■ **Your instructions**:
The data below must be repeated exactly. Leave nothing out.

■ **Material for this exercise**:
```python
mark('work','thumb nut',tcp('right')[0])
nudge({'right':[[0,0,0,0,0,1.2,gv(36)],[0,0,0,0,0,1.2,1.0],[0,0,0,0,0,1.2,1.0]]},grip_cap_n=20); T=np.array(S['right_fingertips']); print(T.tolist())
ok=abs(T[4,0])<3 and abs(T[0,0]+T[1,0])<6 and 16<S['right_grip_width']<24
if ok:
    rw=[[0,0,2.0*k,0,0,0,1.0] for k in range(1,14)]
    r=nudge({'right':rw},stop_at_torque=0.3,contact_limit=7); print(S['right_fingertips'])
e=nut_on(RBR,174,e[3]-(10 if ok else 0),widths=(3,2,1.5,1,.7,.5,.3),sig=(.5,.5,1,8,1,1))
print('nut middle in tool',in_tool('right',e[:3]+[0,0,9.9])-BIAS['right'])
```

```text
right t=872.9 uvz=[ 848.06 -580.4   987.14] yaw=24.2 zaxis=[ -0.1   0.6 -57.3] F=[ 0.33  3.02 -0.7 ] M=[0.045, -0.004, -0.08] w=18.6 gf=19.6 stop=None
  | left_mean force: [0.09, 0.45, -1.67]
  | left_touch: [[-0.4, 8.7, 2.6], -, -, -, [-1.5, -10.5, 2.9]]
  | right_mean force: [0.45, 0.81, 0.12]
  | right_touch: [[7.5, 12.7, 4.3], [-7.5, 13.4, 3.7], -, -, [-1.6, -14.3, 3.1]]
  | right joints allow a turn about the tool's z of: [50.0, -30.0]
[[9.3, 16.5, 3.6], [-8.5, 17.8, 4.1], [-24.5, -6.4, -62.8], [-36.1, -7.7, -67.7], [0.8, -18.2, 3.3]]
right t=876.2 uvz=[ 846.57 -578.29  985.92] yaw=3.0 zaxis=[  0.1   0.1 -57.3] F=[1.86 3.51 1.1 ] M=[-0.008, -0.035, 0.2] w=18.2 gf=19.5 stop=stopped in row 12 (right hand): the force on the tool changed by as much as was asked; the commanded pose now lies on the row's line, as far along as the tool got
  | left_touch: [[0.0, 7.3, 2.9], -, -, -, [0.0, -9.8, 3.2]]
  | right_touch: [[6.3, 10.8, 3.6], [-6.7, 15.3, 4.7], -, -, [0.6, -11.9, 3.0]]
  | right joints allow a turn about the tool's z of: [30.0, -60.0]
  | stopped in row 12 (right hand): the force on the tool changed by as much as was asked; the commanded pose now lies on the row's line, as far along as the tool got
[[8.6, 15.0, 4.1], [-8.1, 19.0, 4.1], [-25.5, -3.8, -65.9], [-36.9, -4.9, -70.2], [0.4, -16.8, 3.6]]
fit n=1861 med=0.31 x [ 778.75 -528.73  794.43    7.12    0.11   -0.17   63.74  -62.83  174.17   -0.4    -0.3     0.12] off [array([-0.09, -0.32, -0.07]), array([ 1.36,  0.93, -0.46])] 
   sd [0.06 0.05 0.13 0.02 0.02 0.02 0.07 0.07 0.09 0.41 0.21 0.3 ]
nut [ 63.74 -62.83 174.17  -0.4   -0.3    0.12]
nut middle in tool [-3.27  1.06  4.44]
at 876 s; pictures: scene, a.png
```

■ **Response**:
```python
mark('work','thumb nut',tcp('right')[0])
nudge({'right':[[0,0,0,0,0,1.2,gv(36)],[0,0,0,0,0,1.2,1.0],[0,0,0,0,0,1.2,1.0]]},grip_cap_n=20); T=np.array(S['right_fingertips']); print(T.tolist())
ok=abs(T[4,0])<3 and abs(T[0,0]+T[1,0])<6 and 16<S['right_grip_width']<24
if ok:
    rw=[[0,0,2.0*k,0,0,0,1.0] for k in range(1,14)]
    r=nudge({'right':rw},stop_at_torque=0.3,contact_limit=7); print(S['right_fingertips'])
e=nut_on(RBR,174,e[3]-(10 if ok else 0),widths=(3,2,1.5,1,.7,.5,.3),sig=(.5,.5,1,8,1,1))
print('nut middle in tool',in_tool('right',e[:3]+[0,0,9.9])-BIAS['right'])
```

```text
right t=872.9 uvz=[ 848.06 -580.4   987.14] yaw=24.2 zaxis=[ -0.1   0.6 -57.3] F=[ 0.33  3.02 -0.7 ] M=[0.045, -0.004, -0.08] w=18.6 gf=19.6 stop=None
  | left_mean force: [0.09, 0.45, -1.67]
  | left_touch: [[-0.4, 8.7, 2.6], -, -, -, [-1.5, -10.5, 2.9]]
  | right_mean force: [0.45, 0.81, 0.12]
  | right_touch: [[7.5, 12.7, 4.3], [-7.5, 13.4, 3.7], -, -, [-1.6, -14.3, 3.1]]
  | right joints allow a turn about the tool's z of: [50.0, -30.0]
[[9.3, 16.5, 3.6], [-8.5, 17.8, 4.1], [-24.5, -6.4, -62.8], [-36.1, -7.7, -67.7], [0.8, -18.2, 3.3]]
right t=876.2 uvz=[ 846.57 -578.29  985.92] yaw=3.0 zaxis=[  0.1   0.1 -57.3] F=[1.86 3.51 1.1 ] M=[-0.008, -0.035, 0.2] w=18.2 gf=19.5 stop=stopped in row 12 (right hand): the force on the tool changed by as much as was asked; the commanded pose now lies on the row's line, as far along as the tool got
  | left_touch: [[0.0, 7.3, 2.9], -, -, -, [0.0, -9.8, 3.2]]
  | right_touch: [[6.3, 10.8, 3.6], [-6.7, 15.3, 4.7], -, -, [0.6, -11.9, 3.0]]
  | right joints allow a turn about the tool's z of: [30.0, -60.0]
  | stopped in row 12 (right hand): the force on the tool changed by as much as was asked; the commanded pose now lies on the row's line, as far along as the tool got
[[8.6, 15.0, 4.1], [-8.1, 19.0, 4.1], [-25.5, -3.8, -65.9], [-36.9, -4.9, -70.2], [0.4, -16.8, 3.6]]
fit n=1861 med=0.31 x [ 778.75 -528.73  794.43    7.12    0.11   -0.17   63.74  -62.83  174.17   -0.4    -0.3     0.12] off [array([-0.09, -0.32, -0.07]), array([ 1.36,  0.93, -0.46])] 
   sd [0.06 0.05 0.13 0.02 0.02 0.02 0.07 0.07 0.09 0.41 0.21 0.3 ]
nut [ 63.74 -62.83 174.17  -0.4   -0.3    0.12]
nut middle in tool [-3.27  1.06  4.44]
at 876 s; pictures: scene, a.png
```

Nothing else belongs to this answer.